DETAILED ACTION
Application filed 11/12/2024 has been examined.
The present application, filed on or after March 16, 2013, is being examined under the first inventor to file provisions of the AIA .
Claims 1-20 are pending.
This is a continuation application of 18/106474 USPN 12,174,696 which is a continuation of 17/207600 USPN 11,593,197.
Obvious-type double patenting rejections are presented herein. A terminal disclaimer would obviate the rejection.
Specification and drawings are accepted.
IDSs have been considered. PTO-1449s are attached.
Application is pending.
Double Patenting
The nonstatutory double patenting rejection is based on a judicially created doctrine grounded in public policy (a policy reflected in the statute) so as to prevent the unjustified or improper timewise extension of the “right to exclude” granted by a patent and to prevent possible harassment by multiple assignees. A nonstatutory double patenting rejection is appropriate where the conflicting claims are not identical, but at least one examined application claim is not patentably distinct from the reference claim(s) because the examined application claim is either anticipated by, or would have been obvious over, the reference claim(s). See, e.g., In re Berg, 140 F.3d 1428, 46 USPQ2d 1226 (Fed. Cir. 1998); In re Goodman, 11 F.3d 1046, 29 USPQ2d 2010 (Fed. Cir. 1993); In re Longi, 759 F.2d 887, 225 USPQ 645 (Fed. Cir. 1985); In re Van Ornum, 686 F.2d 937, 214 USPQ 761 (CCPA 1982); In re Vogel, 422 F.2d 438, 164 USPQ 619 (CCPA 1970); In re Thorington, 418 F.2d 528, 163 USPQ 644 (CCPA 1969).

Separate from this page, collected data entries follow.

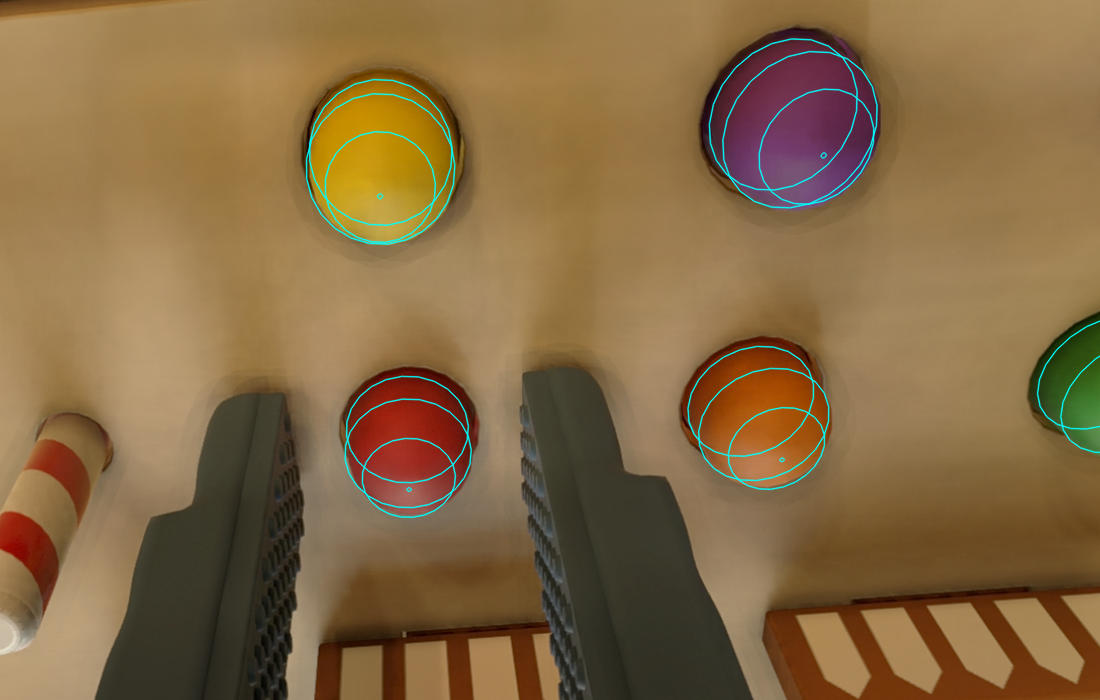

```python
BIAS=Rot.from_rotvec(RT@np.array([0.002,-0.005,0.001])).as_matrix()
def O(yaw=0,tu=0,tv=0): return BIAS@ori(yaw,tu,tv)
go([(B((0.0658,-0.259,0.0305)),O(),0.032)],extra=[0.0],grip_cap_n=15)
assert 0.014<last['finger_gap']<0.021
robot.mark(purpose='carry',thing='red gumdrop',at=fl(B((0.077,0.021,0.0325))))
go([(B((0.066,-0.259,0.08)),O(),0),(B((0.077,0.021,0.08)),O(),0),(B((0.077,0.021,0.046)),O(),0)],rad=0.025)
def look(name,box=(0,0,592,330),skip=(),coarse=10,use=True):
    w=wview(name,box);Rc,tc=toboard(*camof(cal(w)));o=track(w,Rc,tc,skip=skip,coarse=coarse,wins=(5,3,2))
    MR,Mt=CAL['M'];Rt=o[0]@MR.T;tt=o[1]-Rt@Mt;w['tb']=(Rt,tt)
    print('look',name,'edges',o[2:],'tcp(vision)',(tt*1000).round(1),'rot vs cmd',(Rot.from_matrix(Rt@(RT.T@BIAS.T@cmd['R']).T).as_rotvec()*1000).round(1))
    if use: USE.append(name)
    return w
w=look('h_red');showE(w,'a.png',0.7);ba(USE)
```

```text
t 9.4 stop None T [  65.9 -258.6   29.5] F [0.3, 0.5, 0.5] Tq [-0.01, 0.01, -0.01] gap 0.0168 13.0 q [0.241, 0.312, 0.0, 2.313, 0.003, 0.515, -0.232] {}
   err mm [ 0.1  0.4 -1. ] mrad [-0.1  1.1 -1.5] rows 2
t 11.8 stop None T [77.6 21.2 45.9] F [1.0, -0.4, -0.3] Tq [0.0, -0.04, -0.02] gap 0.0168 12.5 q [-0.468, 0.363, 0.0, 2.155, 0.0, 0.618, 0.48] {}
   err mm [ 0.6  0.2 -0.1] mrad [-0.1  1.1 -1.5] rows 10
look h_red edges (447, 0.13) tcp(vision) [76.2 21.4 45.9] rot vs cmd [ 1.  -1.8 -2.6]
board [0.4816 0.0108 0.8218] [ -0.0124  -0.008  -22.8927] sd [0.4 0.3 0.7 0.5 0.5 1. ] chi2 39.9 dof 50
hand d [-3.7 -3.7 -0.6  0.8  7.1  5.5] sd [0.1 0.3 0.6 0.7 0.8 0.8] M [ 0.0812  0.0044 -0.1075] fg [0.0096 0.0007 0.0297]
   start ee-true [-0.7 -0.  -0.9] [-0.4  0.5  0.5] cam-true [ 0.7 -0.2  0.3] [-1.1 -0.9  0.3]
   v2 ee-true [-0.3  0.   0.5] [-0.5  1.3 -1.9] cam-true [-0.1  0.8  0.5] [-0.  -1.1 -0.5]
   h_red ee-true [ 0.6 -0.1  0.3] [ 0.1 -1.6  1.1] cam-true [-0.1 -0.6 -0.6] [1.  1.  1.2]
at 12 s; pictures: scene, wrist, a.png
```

A timely filed terminal disclaimer in compliance with 37 CFR 1.321(c) or 1.321(d) may be used to overcome an actual or provisional rejection based on nonstatutory double patenting provided the reference application or patent either is shown to be commonly owned with the examined application, or claims an invention made as a result of activities undertaken within the scope of a joint research agreement. See MPEP § 717.02 for applications subject to examination under the first inventor to file provisions of the AIA as explained in MPEP § 2159. See MPEP § 2146 et seq. for applications not subject to examination under the first inventor to file provisions of the AIA . A terminal disclaimer must be signed in compliance with 37 CFR 1.321(b).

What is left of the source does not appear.